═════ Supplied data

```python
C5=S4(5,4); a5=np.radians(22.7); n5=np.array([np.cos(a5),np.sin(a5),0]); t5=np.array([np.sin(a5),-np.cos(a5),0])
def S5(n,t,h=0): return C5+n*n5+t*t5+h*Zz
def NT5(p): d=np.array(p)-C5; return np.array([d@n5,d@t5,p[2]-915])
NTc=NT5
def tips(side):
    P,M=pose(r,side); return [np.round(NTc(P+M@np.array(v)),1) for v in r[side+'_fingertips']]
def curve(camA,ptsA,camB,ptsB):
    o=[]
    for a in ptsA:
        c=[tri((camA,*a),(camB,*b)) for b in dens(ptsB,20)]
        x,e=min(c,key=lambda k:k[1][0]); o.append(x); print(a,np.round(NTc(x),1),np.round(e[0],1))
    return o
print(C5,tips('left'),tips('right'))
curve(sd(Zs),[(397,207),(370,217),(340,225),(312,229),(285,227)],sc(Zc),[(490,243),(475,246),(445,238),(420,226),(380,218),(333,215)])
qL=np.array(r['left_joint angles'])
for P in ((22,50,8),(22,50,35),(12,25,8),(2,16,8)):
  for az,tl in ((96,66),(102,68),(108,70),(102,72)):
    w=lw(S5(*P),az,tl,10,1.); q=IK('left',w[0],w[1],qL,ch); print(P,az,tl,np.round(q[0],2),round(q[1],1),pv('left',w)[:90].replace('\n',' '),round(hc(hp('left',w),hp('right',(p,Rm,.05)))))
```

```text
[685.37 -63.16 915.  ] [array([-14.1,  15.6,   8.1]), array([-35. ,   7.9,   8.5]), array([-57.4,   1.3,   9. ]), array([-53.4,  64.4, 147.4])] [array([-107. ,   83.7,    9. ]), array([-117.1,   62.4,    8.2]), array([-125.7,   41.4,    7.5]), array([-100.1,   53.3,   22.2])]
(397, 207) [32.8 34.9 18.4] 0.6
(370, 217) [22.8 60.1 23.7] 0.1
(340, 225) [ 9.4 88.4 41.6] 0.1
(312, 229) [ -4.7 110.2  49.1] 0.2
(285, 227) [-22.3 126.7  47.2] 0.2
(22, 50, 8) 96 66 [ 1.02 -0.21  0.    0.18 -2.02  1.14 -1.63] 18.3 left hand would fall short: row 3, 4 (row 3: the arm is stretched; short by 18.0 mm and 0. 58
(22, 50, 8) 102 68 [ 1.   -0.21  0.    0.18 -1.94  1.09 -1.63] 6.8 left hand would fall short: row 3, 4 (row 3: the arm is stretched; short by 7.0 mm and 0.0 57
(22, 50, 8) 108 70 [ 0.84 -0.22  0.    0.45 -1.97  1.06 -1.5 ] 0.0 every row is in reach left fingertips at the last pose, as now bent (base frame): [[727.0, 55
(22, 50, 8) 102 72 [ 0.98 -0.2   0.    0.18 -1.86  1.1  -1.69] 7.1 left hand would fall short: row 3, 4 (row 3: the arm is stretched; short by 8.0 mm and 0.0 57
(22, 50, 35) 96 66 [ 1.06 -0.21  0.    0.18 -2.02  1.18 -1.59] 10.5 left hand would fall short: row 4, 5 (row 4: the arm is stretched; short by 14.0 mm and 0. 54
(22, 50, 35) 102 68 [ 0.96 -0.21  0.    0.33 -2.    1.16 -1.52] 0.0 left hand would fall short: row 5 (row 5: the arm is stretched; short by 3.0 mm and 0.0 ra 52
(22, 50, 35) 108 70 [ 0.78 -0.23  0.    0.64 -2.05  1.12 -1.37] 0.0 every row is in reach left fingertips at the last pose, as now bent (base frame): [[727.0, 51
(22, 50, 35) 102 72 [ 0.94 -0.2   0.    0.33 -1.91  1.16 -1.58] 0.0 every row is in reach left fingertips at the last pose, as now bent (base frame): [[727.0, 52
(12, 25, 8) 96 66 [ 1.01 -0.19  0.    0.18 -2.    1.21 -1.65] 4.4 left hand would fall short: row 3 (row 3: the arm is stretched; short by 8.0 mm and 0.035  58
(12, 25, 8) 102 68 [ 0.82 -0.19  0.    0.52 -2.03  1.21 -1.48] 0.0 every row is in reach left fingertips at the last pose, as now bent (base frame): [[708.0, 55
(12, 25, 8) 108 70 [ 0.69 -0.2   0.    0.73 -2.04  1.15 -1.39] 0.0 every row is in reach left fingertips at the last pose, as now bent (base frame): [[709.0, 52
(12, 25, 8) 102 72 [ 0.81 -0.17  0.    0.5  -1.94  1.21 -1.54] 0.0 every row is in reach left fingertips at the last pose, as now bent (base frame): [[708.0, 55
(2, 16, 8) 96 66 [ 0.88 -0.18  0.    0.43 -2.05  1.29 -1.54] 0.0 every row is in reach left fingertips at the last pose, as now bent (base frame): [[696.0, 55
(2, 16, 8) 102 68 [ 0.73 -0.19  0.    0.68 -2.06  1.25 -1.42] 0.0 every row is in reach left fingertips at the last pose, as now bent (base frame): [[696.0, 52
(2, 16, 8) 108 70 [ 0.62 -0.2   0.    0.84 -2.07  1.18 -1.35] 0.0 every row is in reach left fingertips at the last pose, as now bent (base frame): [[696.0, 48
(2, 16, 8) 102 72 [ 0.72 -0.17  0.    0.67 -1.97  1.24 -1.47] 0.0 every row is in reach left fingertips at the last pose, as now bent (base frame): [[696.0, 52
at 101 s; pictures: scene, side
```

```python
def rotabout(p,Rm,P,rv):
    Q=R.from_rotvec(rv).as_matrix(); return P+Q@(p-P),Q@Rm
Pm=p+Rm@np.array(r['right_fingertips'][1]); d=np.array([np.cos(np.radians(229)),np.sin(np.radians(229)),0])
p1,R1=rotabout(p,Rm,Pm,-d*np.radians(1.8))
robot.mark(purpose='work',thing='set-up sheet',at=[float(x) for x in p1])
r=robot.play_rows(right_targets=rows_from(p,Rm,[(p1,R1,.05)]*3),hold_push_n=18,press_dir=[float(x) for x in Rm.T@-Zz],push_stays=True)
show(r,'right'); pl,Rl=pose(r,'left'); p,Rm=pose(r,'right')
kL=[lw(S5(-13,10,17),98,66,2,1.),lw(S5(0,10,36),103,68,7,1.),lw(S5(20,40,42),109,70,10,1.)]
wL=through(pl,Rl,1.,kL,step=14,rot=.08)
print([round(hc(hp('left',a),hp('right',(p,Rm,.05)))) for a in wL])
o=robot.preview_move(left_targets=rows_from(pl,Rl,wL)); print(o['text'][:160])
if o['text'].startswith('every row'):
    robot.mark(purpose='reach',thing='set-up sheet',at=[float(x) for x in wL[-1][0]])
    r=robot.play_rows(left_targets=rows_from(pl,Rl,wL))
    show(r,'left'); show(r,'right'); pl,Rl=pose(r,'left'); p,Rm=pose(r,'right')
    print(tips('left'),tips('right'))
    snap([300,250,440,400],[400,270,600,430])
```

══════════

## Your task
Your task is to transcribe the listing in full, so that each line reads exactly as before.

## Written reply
```python
C5=S4(5,4); a5=np.radians(22.7); n5=np.array([np.cos(a5),np.sin(a5),0]); t5=np.array([np.sin(a5),-np.cos(a5),0])
def S5(n,t,h=0): return C5+n*n5+t*t5+h*Zz
def NT5(p): d=np.array(p)-C5; return np.array([d@n5,d@t5,p[2]-915])
NTc=NT5
def tips(side):
    P,M=pose(r,side); return [np.round(NTc(P+M@np.array(v)),1) for v in r[side+'_fingertips']]
def curve(camA,ptsA,camB,ptsB):
    o=[]
    for a in ptsA:
        c=[tri((camA,*a),(camB,*b)) for b in dens(ptsB,20)]
        x,e=min(c,key=lambda k:k[1][0]); o.append(x); print(a,np.round(NTc(x),1),np.round(e[0],1))
    return o
print(C5,tips('left'),tips('right'))
curve(sd(Zs),[(397,207),(370,217),(340,225),(312,229),(285,227)],sc(Zc),[(490,243),(475,246),(445,238),(420,226),(380,218),(333,215)])
qL=np.array(r['left_joint angles'])
for P in ((22,50,8),(22,50,35),(12,25,8),(2,16,8)):
  for az,tl in ((96,66),(102,68),(108,70),(102,72)):
    w=lw(S5(*P),az,tl,10,1.); q=IK('left',w[0],w[1],qL,ch); print(P,az,tl,np.round(q[0],2),round(q[1],1),pv('left',w)[:90].replace('\n',' '),round(hc(hp('left',w),hp('right',(p,Rm,.05)))))
```

```text
[685.37 -63.16 915.  ] [array([-14.1,  15.6,   8.1]), array([-35. ,   7.9,   8.5]), array([-57.4,   1.3,   9. ]), array([-53.4,  64.4, 147.4])] [array([-107. ,   83.7,    9. ]), array([-117.1,   62.4,    8.2]), array([-125.7,   41.4,    7.5]), array([-100.1,   53.3,   22.2])]
(397, 207) [32.8 34.9 18.4] 0.6
(370, 217) [22.8 60.1 23.7] 0.1
(340, 225) [ 9.4 88.4 41.6] 0.1
(312, 229) [ -4.7 110.2  49.1] 0.2
(285, 227) [-22.3 126.7  47.2] 0.2
(22, 50, 8) 96 66 [ 1.02 -0.21  0.    0.18 -2.02  1.14 -1.63] 18.3 left hand would fall short: row 3, 4 (row 3: the arm is stretched; short by 18.0 mm and 0. 58
(22, 50, 8) 102 68 [ 1.   -0.21  0.    0.18 -1.94  1.09 -1.63] 6.8 left hand would fall short: row 3, 4 (row 3: the arm is stretched; short by 7.0 mm and 0.0 57
(22, 50, 8) 108 70 [ 0.84 -0.22  0.    0.45 -1.97  1.06 -1.5 ] 0.0 every row is in reach left fingertips at the last pose, as now bent (base frame): [[727.0, 55
(22, 50, 8) 102 72 [ 0.98 -0.2   0.    0.18 -1.86  1.1  -1.69] 7.1 left hand would fall short: row 3, 4 (row 3: the arm is stretched; short by 8.0 mm and 0.0 57
(22, 50, 35) 96 66 [ 1.06 -0.21  0.    0.18 -2.02  1.18 -1.59] 10.5 left hand would fall short: row 4, 5 (row 4: the arm is stretched; short by 14.0 mm and 0. 54
(22, 50, 35) 102 68 [ 0.96 -0.21  0.    0.33 -2.    1.16 -1.52] 0.0 left hand would fall short: row 5 (row 5: the arm is stretched; short by 3.0 mm and 0.0 ra 52
(22, 50, 35) 108 70 [ 0.78 -0.23  0.    0.64 -2.05  1.12 -1.37] 0.0 every row is in reach left fingertips at the last pose, as now bent (base frame): [[727.0, 51
(22, 50, 35) 102 72 [ 0.94 -0.2   0.    0.33 -1.91  1.16 -1.58] 0.0 every row is in reach left fingertips at the last pose, as now bent (base frame): [[727.0, 52
(12, 25, 8) 96 66 [ 1.01 -0.19  0.    0.18 -2.    1.21 -1.65] 4.4 left hand would fall short: row 3 (row 3: the arm is stretched; short by 8.0 mm and 0.035  58
(12, 25, 8) 102 68 [ 0.82 -0.19  0.    0.52 -2.03  1.21 -1.48] 0.0 every row is in reach left fingertips at the last pose, as now bent (base frame): [[708.0, 55
(12, 25, 8) 108 70 [ 0.69 -0.2   0.    0.73 -2.04  1.15 -1.39] 0.0 every row is in reach left fingertips at the last pose, as now bent (base frame): [[709.0, 52
(12, 25, 8) 102 72 [ 0.81 -0.17  0.    0.5  -1.94  1.21 -1.54] 0.0 every row is in reach left fingertips at the last pose, as now bent (base frame): [[708.0, 55
(2, 16, 8) 96 66 [ 0.88 -0.18  0.    0.43 -2.05  1.29 -1.54] 0.0 every row is in reach left fingertips at the last pose, as now bent (base frame): [[696.0, 55
(2, 16, 8) 102 68 [ 0.73 -0.19  0.    0.68 -2.06  1.25 -1.42] 0.0 every row is in reach left fingertips at the last pose, as now bent (base frame): [[696.0, 52
(2, 16, 8) 108 70 [ 0.62 -0.2   0.    0.84 -2.07  1.18 -1.35] 0.0 every row is in reach left fingertips at the last pose, as now bent (base frame): [[696.0, 48
(2, 16, 8) 102 72 [ 0.72 -0.17  0.    0.67 -1.97  1.24 -1.47] 0.0 every row is in reach left fingertips at the last pose, as now bent (base frame): [[696.0, 52
at 101 s; pictures: scene, side
```

```python
def rotabout(p,Rm,P,rv):
    Q=R.from_rotvec(rv).as_matrix(); return P+Q@(p-P),Q@Rm
Pm=p+Rm@np.array(r['right_fingertips'][1]); d=np.array([np.cos(np.radians(229)),np.sin(np.radians(229)),0])
p1,R1=rotabout(p,Rm,Pm,-d*np.radians(1.8))
robot.mark(purpose='work',thing='set-up sheet',at=[float(x) for x in p1])
r=robot.play_rows(right_targets=rows_from(p,Rm,[(p1,R1,.05)]*3),hold_push_n=18,press_dir=[float(x) for x in Rm.T@-Zz],push_stays=True)
show(r,'right'); pl,Rl=pose(r,'left'); p,Rm=pose(r,'right')
kL=[lw(S5(-13,10,17),98,66,2,1.),lw(S5(0,10,36),103,68,7,1.),lw(S5(20,40,42),109,70,10,1.)]
wL=through(pl,Rl,1.,kL,step=14,rot=.08)
print([round(hc(hp('left',a),hp('right',(p,Rm,.05)))) for a in wL])
o=robot.preview_move(left_targets=rows_from(pl,Rl,wL)); print(o['text'][:160])
if o['text'].startswith('every row'):
    robot.mark(purpose='reach',thing='set-up sheet',at=[float(x) for x in wL[-1][0]])
    r=robot.play_rows(left_targets=rows_from(pl,Rl,wL))
    show(r,'left'); show(r,'right'); pl,Rl=pose(r,'left'); p,Rm=pose(r,'right')
    print(tips('left'),tips('right'))
    snap([300,250,440,400],[400,270,600,430])
```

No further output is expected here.